Potato, Bean, and Yogurt Soup

Potato, Bean, and Yogurt Soup Recipe
Photo: Laurey W. Glenn; Styling: Lisa Powell Bailey
Try packing this soup warm or cold in an insulated container. The soup will retain its temperature (up to 4 hours hot; 6 hours cold), making it easy to store at your desk. The container's lid can double as a serving dish.

Yield:

Makes 8 1/2 cups (serving size: about 1 1/2 cups)

Recipe from

Southern Living

Recipe Time

Prep: 20 Minutes
Cook: 38 Minutes
Stand: 10 Minutes

Nutritional Information

Calories 305
Caloriesfromfat 0.0 %
Fat 6.7 g
Satfat 1.2 g
Monofat 4.3 g
Polyfat 1 g
Protein 14.9 g
Carbohydrate 49.7 g
Fiber 7.1 g
Cholesterol 0.4 mg
Iron 3.2 mg
Sodium 773 mg
Calcium 98 mg

Ingredients

6 cups diced red potatoes (about 4 medium potatoes)
1 cup chopped celery
1 cup grated carrot
2 tablespoons extra virgin olive oil
1 (16-oz.) can navy beans, rinsed and drained
1 1/2 teaspoons salt
1 teaspoon dried dill weed
1 teaspoon garlic powder
6 cups low-sodium chicken or vegetable broth
1/2 cup fat-free plain yogurt
Freshly ground pepper to taste

Preparation

1. Sauté first 3 ingredients in hot oil in a Dutch oven over medium heat 5 minutes. Add navy beans and next 3 ingredients, and cook, stirring often, 2 to 3 minutes. Add broth, and bring to a boil; reduce heat to low, and simmer, stirring occasionally, 20 to 30 minutes. Remove from heat; let stand 10 minutes.

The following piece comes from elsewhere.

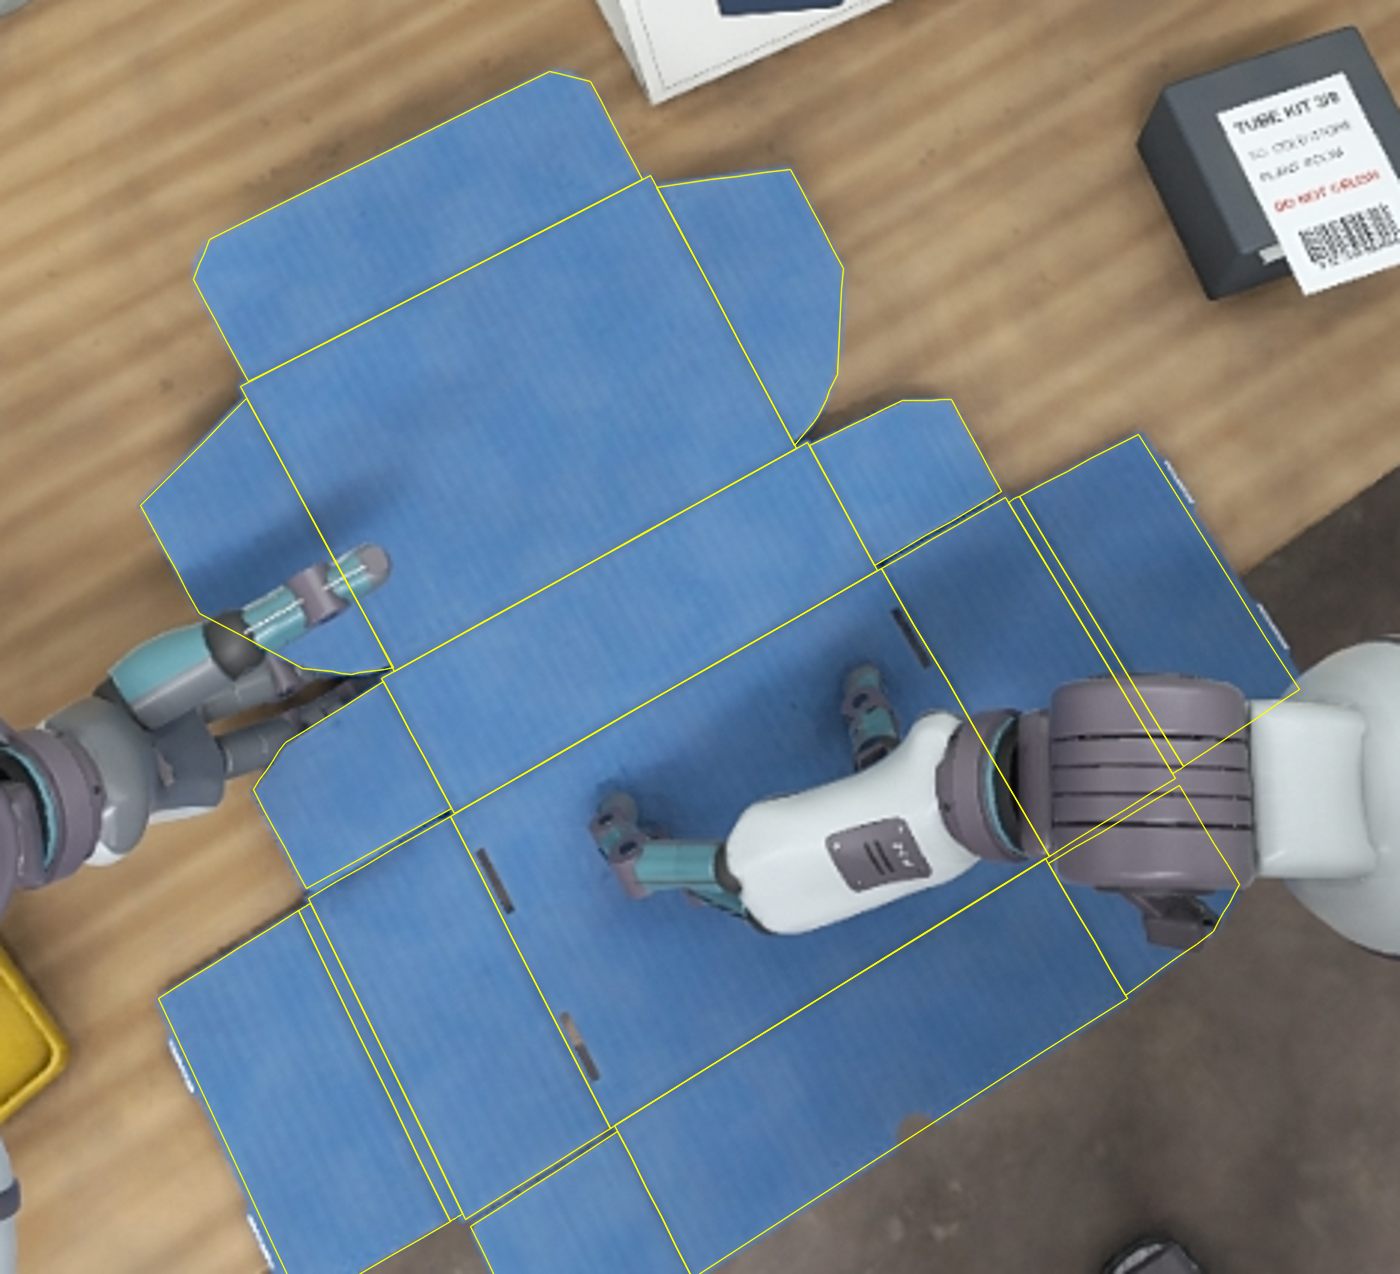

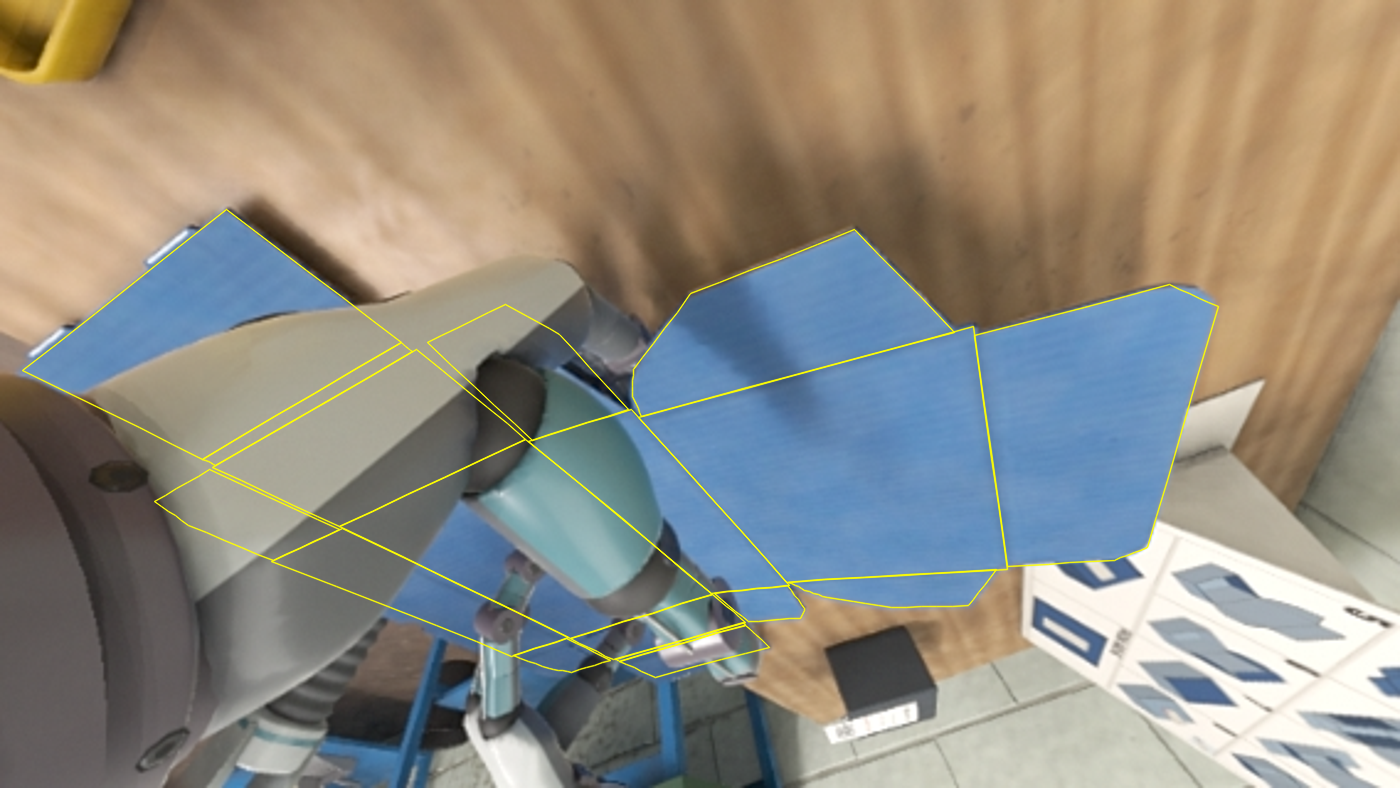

2. Transfer about 4 cups potato mixture to a food processor or blender using a slotted spoon. Process 30 seconds or until smooth, stopping to scrape down sides. Return pureed mixture to Dutch oven, stirring until blended. Stir in yogurt; season with pepper to taste. Serve warm or cold. Store in refrigerator up to 1 week.